Komnas HAM Minta Tim Hukum Bentukan Wiranto Dibubarkan
Choirul mengatakan tugas yang diberikan kepada anggota tim itu adalah tugas penyelidik.
Editor: Hasanudin Aco
TRIBUNNEWS.COM, JAKARTA - Komisi Nasional Hak Asasi Manusia (Komnas HAM) meminta Tim Asisten Hukum bentukan Kementerian Koordinator bidang Politik, Hukum, dan Keamanan dibubarkan.
Melalui tim yang akan dibentuk ini, pemerintah berusaha menyeret persoalan hukum ke ranah politik, kata Komisioner Komnas HAM, Choirul Anam.
Choirul mengatakan hal itu terlihat dari tugas tim yaitu memberikan rekomendasi kepada aparat penegak hukum untuk menindaklanjuti hasil kajian hukum terhadap tindakan yang dinilai melanggar hukum pasca Pemilu 2019.
Choirul mengatakan tugas yang diberikan kepada anggota tim itu adalah tugas penyelidik.
"Tugas itu karakternya intervensi terhadap penegakan hukum. Apalagi melihat struktur keanggotaannya. Artinya, setelah diputuskan lewat kajian dan dinyatakan orang itu melanggar pasti akan jalan kasusnya. Itu kan sarat kriminalisasi," ujar Choirul Anam kepada wartawan di kantor Komnas HAM, Jakarta (10/05).
"Menkopolhukam menarik persoalan hukum jadi persoalan politik yang mestinya dihindari. Karena itu cerminan dari karakter Orde Baru," sambungnya.
-
Baca: Wiranto Angkat Bicara Terkait Ancaman Menutup Media: Ini Demokratis
-
Baca: Mahfud MD dan Muladi Masuk Tim Hukum Bentukan Wiranto yang Akan Pantau Ucapan Tokoh
-
Baca: Berikut Daftar Anggota Tim Asistensi Hukum Polhukam Bentukan Wiranto
Pada Surat Keputusan yang diteken Menteri Koordinator bidang Politik, Hukum, dan Keamanan, Wiranto, pada 8 Mei 2019, tugas tim tersebut juga menyampaikan perkembangan pelaksanaan tugas tim kepada Menteri Koordinator bidang Politik, Hukum, dan Keamanan selaku Ketua Pengarah.
Setidaknya ada 24 anggota yang terdiri dari 13 orang berlatarbelakang pakar hukum dari pelbagai perguruan tinggi.

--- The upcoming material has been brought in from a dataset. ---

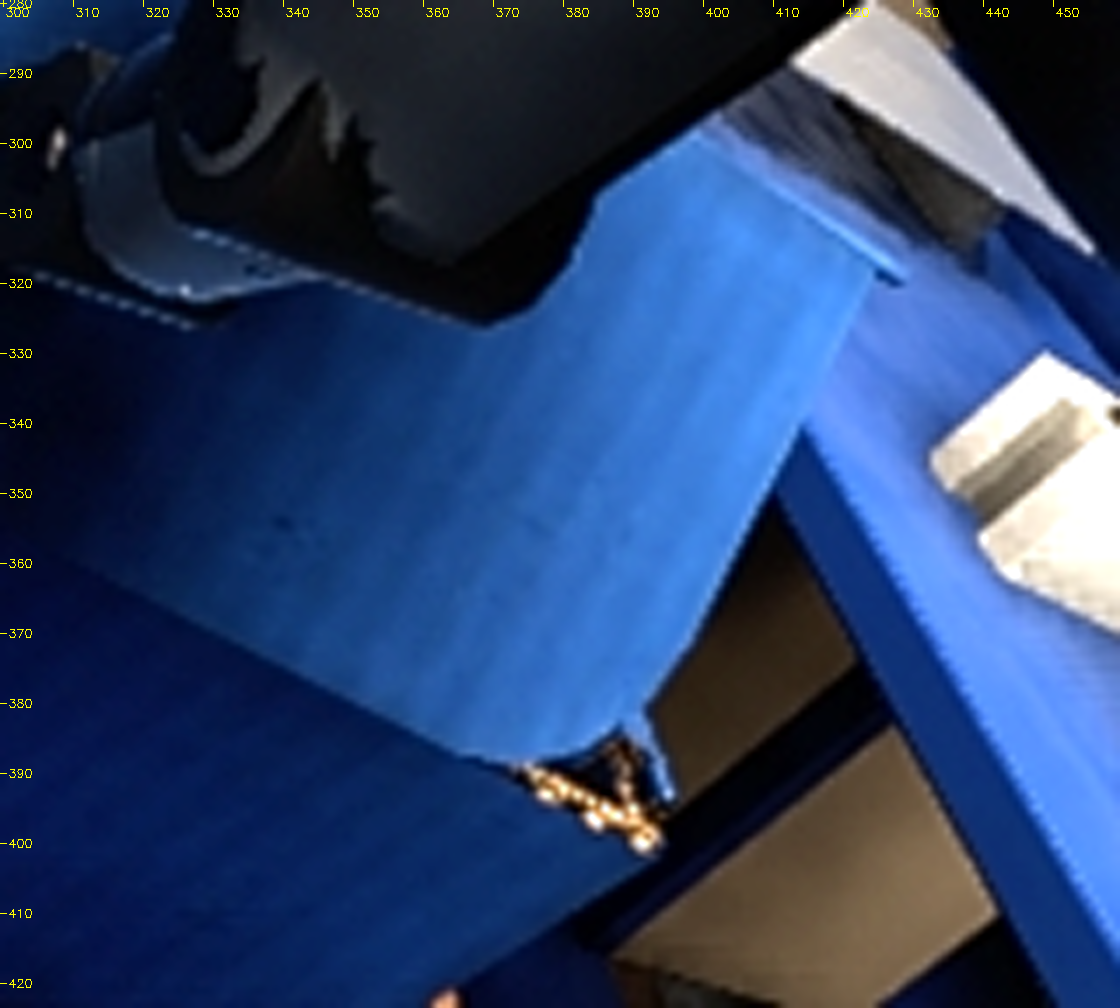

Anggotanya termasuk I Gede Panca Astawa dari Universitas Padjajaran, Farida Patittinggi yang menjabat Dekan Fakultas Hukum Universitas Hasanuddin, dan Bintar R. Saragih dari Universitas Indonesia. Selebihnya terdapat pejabat di empat kementerian, Kepolisian dan Kejaksaan Agung.
Tapi menurut Komnas HAM, kehadiran tim tersebut akan memangkas dan menakut-nakuti seseorang dalam menyampaikan pendapat maupun pikirannya. Padahal, hal itu telah dijamin oleh Undang-Undang Dasar dan Undang-Undang tentang Hak Asasi Manusia.

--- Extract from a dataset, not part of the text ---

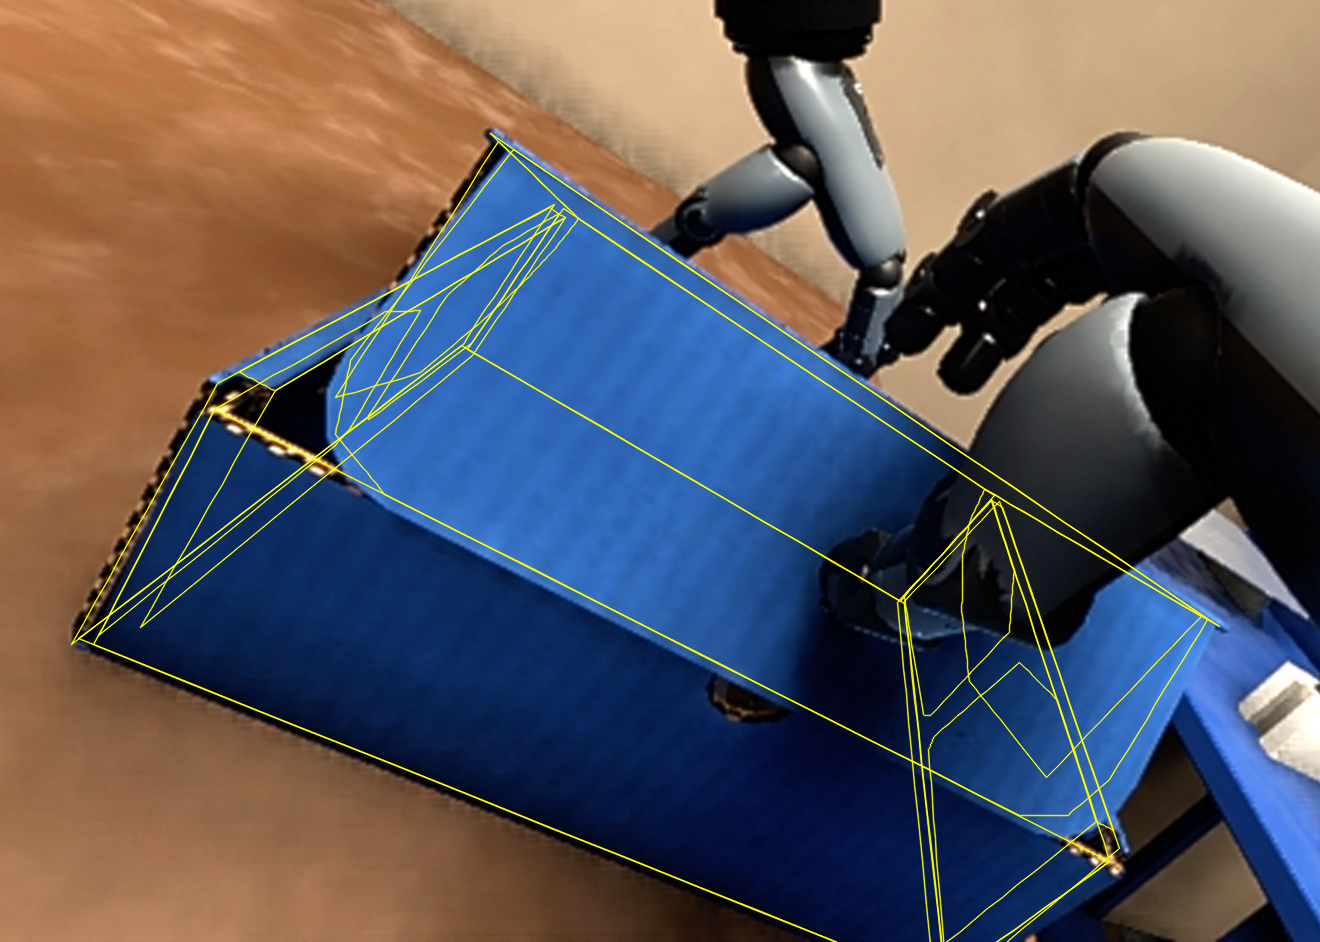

"Kita ketahui karakter demokrasi bersifat noise atau riuh. Itu karena demokrasi memang memberi ruang kepada setiap orang mengeluarkan pikiran dan pendapat dan kerap berbeda-beda," ujar Komisioner Komnas HAM, Munafrizal Manan.

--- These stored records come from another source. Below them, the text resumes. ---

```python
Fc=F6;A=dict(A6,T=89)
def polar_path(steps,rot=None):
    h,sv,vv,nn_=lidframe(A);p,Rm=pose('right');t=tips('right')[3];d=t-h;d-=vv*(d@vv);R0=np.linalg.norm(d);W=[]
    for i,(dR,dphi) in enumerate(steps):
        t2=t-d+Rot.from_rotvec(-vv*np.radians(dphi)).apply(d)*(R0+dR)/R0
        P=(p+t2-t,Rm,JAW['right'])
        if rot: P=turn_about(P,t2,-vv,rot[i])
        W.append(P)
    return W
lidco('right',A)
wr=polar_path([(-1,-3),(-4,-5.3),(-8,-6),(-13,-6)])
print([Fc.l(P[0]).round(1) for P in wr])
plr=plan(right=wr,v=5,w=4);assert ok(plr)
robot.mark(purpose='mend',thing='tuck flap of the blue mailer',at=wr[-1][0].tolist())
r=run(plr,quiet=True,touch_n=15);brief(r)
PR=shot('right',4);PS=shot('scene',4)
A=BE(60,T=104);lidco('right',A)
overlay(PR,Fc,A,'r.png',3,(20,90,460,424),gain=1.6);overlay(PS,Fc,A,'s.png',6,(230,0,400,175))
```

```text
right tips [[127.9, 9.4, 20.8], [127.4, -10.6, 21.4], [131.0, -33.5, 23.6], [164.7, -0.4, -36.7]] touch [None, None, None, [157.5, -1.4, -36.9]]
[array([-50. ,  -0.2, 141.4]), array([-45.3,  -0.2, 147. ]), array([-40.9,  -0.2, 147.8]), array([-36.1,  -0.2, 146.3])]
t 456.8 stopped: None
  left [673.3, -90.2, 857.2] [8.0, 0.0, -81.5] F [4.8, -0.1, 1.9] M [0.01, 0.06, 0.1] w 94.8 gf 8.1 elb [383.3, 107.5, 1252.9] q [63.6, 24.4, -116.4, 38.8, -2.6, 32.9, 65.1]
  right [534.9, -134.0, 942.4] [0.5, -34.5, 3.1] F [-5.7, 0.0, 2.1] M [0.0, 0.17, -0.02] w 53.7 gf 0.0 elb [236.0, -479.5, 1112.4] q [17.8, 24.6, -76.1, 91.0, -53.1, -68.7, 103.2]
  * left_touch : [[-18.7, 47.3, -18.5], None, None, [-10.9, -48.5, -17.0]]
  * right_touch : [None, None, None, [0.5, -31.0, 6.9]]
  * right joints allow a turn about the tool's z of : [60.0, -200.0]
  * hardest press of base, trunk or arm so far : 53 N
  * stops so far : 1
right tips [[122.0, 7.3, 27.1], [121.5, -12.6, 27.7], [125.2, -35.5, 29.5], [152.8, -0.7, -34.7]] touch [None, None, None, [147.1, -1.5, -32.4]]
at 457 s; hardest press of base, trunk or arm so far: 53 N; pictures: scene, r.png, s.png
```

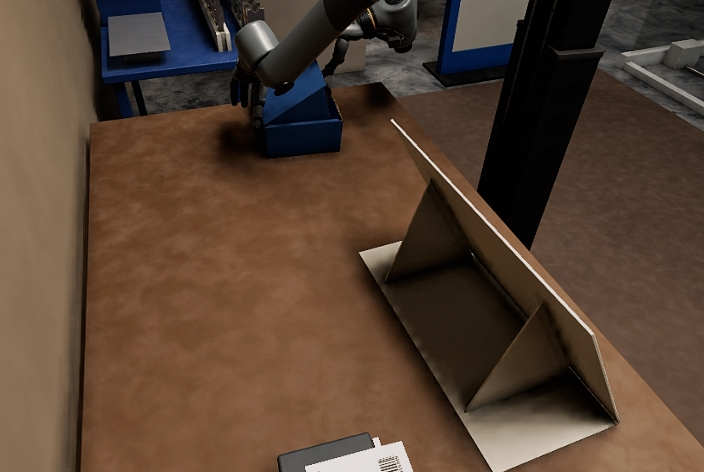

"Tidak seharusnya ada suatu kebijakan yang bernuansa menebar ancaman dan menciptakan atmosfer ketakutan bagi warga negara," sambungnya.
Lebih jauh Choirul Anam mengatakan, keterlibatan belasan pakar hukum dalam Tim Asistensi Hukum, tidak menjamin adanya objektivitas dalam menilai suatu kasus, sekalipun mereka dianggap berintegritas tinggi. Sebab bagaimanapun, para ahli itu bekerja di bawah kewenangan pemerintah.